Пандемия коронавируса развеяла эту столь дорогую нам иллюзию контроля. Многое в жизни случается все еще против нашей воли; болезни и смерть — все еще фундаментальная часть жизни, а не ее неприятный побочный эффект. Должны ли мы смириться с этим фактом — или, наоборот, нам нужно бросить все свои силы на то, чтобы еще больше усовершенствовать контроль над природой и над самими собой? На что следует ориентироваться политике, стоящей перед подобным выбором? Об этом и пишет в своих работах французская мыслительница Синтия Флери, основавшая кафедру философии в парижской больнице Св. Анны — одном из самый старых французских госпиталей. Основные темы исследований Флери лежат в сфере биополитики: она размышляет о том, как власть решает вопросы, связанные с жизнью и здоровьем граждан. О том, как пандемия COVID-19 может изменить наши представления о себе и об устройстве общества, Флери рассказала в интервью швейцарской газете NZZ.

Источник Neue Zürcher Zeitung (NZZ)

Госпожа Флери, вы занимаетесь политической философией и одновременно работаете в больнице. Не могли бы вы поставить диагноз? Ведь государство легко можно сравнить с живым организмом: у него есть органы, иногда его парализует, иногда оно впадает в панику. Как сейчас его здоровье?

Это непростой вопрос, но здоровым его точно не назовешь. Если сравнивать его с телом отдельного гражданина, то нужно, наверное, представить себе человека без всякой физической подготовки и абсолютно незакаленного. Более того — человека, который только что вышел из состояния шока и застигнут врасплох. Французская государственная власть оказалась подготовлена к кризису ненамного лучше самих граждан, которых в принципе призвана защищать. Ведь политики обязаны предвидеть проблемы и заранее к ним готовиться. 

Все постоянно говорят о вирусе как о невиданной катастрофе. Выходит, мы все, включая наших политиков, забыли за последние десятилетия, что болезни — неотъемлемая составляющая жизни людей?

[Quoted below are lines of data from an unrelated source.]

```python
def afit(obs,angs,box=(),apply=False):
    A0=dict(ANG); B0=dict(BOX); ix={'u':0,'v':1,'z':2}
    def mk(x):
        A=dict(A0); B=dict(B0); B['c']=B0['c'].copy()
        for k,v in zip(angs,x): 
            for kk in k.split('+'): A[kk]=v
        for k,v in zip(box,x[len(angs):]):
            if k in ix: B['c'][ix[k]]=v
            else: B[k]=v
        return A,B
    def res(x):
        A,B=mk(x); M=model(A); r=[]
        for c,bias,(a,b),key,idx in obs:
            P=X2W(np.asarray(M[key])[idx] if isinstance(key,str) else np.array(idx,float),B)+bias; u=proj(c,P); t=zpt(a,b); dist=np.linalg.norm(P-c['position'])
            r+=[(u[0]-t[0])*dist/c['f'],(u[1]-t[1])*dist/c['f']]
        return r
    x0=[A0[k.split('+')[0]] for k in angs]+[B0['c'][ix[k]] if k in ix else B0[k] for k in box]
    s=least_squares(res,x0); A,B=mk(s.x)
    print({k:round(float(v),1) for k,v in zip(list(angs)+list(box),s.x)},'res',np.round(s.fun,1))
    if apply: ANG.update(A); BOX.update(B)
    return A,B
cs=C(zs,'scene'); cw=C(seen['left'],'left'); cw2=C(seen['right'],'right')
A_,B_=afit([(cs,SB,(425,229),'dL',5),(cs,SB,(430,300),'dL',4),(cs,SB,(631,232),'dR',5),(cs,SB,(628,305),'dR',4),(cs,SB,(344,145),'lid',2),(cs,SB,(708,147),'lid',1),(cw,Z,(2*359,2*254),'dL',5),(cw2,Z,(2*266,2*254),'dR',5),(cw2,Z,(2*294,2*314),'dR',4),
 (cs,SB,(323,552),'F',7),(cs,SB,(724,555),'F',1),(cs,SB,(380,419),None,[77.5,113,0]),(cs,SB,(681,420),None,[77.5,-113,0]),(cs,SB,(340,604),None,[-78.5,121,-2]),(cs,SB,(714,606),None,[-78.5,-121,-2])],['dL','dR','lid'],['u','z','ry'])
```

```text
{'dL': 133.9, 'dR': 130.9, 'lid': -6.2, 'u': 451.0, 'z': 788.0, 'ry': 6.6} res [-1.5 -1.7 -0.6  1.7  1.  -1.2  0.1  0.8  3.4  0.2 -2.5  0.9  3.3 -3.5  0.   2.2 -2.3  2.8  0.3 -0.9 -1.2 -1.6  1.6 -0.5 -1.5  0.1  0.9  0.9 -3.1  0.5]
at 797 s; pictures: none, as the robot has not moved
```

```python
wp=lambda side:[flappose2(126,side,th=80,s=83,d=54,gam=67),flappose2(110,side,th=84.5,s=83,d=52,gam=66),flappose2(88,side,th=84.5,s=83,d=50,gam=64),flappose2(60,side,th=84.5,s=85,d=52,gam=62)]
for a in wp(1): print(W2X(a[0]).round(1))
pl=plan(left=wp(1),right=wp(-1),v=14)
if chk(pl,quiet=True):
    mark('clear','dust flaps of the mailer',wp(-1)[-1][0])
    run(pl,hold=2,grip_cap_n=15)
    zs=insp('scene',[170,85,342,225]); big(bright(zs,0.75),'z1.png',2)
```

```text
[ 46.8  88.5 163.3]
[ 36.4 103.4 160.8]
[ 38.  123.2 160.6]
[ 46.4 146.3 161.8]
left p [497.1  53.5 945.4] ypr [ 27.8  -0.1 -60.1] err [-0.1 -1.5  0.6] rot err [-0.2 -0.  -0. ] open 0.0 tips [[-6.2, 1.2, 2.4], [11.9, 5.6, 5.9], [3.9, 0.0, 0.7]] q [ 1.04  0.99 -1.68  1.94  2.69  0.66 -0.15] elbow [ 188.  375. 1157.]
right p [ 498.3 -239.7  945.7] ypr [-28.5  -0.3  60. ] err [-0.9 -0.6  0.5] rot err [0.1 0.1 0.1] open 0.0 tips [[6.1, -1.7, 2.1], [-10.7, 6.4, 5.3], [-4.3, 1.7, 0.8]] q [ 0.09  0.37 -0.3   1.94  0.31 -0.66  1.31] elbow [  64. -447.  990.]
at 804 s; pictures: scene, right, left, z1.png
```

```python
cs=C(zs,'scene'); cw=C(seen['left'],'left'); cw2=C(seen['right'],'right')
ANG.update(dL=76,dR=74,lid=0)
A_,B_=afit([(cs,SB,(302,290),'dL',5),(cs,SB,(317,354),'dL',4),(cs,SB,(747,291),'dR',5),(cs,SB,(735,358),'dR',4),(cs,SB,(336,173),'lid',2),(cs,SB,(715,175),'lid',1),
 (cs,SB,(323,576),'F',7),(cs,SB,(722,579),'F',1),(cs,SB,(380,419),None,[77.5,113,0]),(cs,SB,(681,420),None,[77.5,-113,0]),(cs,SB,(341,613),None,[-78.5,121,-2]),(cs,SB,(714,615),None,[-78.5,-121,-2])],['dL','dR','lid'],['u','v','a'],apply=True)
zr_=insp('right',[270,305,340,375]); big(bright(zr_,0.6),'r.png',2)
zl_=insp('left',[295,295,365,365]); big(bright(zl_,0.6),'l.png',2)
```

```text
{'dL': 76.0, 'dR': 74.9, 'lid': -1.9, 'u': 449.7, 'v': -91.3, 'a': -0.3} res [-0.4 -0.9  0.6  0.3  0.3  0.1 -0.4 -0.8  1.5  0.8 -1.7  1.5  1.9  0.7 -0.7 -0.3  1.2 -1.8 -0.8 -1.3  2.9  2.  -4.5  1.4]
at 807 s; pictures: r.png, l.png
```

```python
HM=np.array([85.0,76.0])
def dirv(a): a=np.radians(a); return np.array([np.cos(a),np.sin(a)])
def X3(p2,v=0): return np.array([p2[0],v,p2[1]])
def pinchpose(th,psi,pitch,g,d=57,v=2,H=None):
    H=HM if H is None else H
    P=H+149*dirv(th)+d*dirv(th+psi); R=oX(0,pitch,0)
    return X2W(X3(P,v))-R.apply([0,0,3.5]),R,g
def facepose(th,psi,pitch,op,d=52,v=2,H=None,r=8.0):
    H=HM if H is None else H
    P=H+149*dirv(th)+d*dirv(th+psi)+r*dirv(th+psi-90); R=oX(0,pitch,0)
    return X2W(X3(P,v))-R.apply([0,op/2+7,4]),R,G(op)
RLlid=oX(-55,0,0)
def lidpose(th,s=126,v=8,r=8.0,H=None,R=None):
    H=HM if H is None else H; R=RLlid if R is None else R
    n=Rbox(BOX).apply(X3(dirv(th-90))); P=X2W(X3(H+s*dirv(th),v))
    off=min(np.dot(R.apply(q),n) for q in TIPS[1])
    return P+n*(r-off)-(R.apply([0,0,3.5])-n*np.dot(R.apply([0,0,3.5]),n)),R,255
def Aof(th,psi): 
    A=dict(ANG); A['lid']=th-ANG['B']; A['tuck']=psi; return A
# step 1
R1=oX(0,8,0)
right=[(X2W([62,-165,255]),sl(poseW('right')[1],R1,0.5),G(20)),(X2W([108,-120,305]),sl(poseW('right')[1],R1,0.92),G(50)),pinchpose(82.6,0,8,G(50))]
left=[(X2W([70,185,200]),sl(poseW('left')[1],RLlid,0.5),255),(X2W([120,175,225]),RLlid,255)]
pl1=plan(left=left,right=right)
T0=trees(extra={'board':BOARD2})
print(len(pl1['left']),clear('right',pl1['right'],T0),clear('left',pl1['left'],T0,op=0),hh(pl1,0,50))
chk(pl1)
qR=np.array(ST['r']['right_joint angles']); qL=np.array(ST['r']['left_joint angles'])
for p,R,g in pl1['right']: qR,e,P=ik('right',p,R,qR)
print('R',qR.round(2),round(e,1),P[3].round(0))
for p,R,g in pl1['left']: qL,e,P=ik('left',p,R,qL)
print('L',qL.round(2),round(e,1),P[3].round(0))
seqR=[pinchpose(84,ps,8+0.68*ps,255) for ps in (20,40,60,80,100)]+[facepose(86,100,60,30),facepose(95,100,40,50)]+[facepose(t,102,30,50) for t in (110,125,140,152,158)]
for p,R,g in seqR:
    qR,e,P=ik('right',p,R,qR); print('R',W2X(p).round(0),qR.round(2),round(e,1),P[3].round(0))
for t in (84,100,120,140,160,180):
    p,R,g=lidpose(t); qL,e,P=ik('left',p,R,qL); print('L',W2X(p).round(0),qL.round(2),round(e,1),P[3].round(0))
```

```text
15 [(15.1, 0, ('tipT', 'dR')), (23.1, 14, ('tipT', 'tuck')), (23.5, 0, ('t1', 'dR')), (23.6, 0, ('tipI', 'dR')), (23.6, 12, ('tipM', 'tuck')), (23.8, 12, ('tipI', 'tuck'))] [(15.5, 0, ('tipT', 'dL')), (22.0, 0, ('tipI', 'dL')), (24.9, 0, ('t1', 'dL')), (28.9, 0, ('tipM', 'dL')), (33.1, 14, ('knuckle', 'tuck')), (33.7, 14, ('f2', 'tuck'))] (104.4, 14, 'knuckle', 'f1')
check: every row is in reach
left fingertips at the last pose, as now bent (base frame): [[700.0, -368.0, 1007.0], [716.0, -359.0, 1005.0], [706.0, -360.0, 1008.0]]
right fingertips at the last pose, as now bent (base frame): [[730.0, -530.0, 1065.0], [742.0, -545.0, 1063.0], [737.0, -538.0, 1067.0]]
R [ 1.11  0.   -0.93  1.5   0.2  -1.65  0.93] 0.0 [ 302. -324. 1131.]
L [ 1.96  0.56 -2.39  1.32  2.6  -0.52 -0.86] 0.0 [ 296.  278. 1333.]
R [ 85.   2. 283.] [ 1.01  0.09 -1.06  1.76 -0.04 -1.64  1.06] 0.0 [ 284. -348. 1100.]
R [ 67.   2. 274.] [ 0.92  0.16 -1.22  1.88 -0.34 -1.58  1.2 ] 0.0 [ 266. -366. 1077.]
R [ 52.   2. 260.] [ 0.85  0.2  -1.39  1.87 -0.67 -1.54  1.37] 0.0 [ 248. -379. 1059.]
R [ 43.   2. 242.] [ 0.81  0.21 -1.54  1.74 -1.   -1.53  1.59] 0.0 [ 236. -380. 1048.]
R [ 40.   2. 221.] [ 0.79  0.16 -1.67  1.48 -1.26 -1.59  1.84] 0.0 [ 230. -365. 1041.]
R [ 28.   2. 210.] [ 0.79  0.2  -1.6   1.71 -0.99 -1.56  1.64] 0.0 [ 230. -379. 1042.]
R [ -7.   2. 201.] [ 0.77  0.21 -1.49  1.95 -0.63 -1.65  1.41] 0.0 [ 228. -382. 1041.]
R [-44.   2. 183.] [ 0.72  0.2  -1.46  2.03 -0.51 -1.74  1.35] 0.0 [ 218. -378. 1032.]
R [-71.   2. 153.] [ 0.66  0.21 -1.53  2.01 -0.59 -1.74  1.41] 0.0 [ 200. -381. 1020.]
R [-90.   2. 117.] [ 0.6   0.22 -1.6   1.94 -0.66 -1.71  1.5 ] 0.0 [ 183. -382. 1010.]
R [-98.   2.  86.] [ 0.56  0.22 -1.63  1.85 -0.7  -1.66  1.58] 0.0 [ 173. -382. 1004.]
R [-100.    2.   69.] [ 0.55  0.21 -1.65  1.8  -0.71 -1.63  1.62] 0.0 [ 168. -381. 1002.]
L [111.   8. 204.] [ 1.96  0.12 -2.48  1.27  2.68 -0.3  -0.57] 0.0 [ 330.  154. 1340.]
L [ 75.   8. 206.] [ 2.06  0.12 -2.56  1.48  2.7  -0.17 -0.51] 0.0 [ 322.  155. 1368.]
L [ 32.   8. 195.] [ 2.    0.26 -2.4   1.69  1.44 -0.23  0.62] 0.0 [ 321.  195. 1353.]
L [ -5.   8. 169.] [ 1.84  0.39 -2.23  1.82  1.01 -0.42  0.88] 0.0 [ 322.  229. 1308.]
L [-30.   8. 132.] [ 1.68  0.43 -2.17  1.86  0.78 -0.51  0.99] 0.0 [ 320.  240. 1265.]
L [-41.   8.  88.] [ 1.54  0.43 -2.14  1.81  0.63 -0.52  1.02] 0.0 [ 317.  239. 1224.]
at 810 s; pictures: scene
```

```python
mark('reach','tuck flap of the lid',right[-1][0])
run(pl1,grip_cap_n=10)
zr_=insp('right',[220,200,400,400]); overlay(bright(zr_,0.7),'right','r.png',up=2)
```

Все-таки не будем забывать, что людей, говоривших о пандемии как одном из возможных рисков глобализации, тоже было достаточно. Эта пандемия явно не свалилась нам как снег на голову. Но в наших обществах есть выраженная тенденция к тому, чтобы отрицать слабые места, вытеснять из сознания все уязвимые точки. Про человека положено думать, будто он «функционирует» без сбоев и неполадок, а потому государственная профилактическая медицина была «оптимизирована» в сторону сокращения — да так, что система стала невероятно хрупкой. В этом никто не хотел себе признаваться. У нас нет запасов самых необходимых вещей, таких как те же маски, и связано это с тем, что мы выстроили дисфункциональную, крайне уязвимую систему и очень долго прятали голову в песок, не желая замечать этой уязвимости. 

Отрицание уязвимости возможно и на телесном уровне: Юваль Ной Харари в одном из своих бестселлеров написал, что болезни — это бич прошлых времен. И вместе с ним многие поверили, что в будущем человечеству скорее будут угрожать сбои в алгоритмах, чем болезни тела. 

Вернемся с небес на землю, в сегодняшние реалии. Напомню: основной причиной смертности все еще остается болезнь — а именно рак. Тем не менее большой сдвиг действительно произошел. Хронических болезней стало больше, а число инфекционных, наоборот, сократилось. Вирусы, вызывающие заболевания дыхательных путей, нашим обществам, в отличие от азиатских, уже мало знакомы. И это при том, что, конечно же, болезни по-прежнему нас всюду преследуют, а со смертью наши общества хотят иметь дело все меньше, предпочитая вообще с ней не сталкиваться. Это видно очень отчетливо: летальность вируса относительно низкая, 98% людей после заражения выздоравливают — но мы вводим стопроцентный карантин. 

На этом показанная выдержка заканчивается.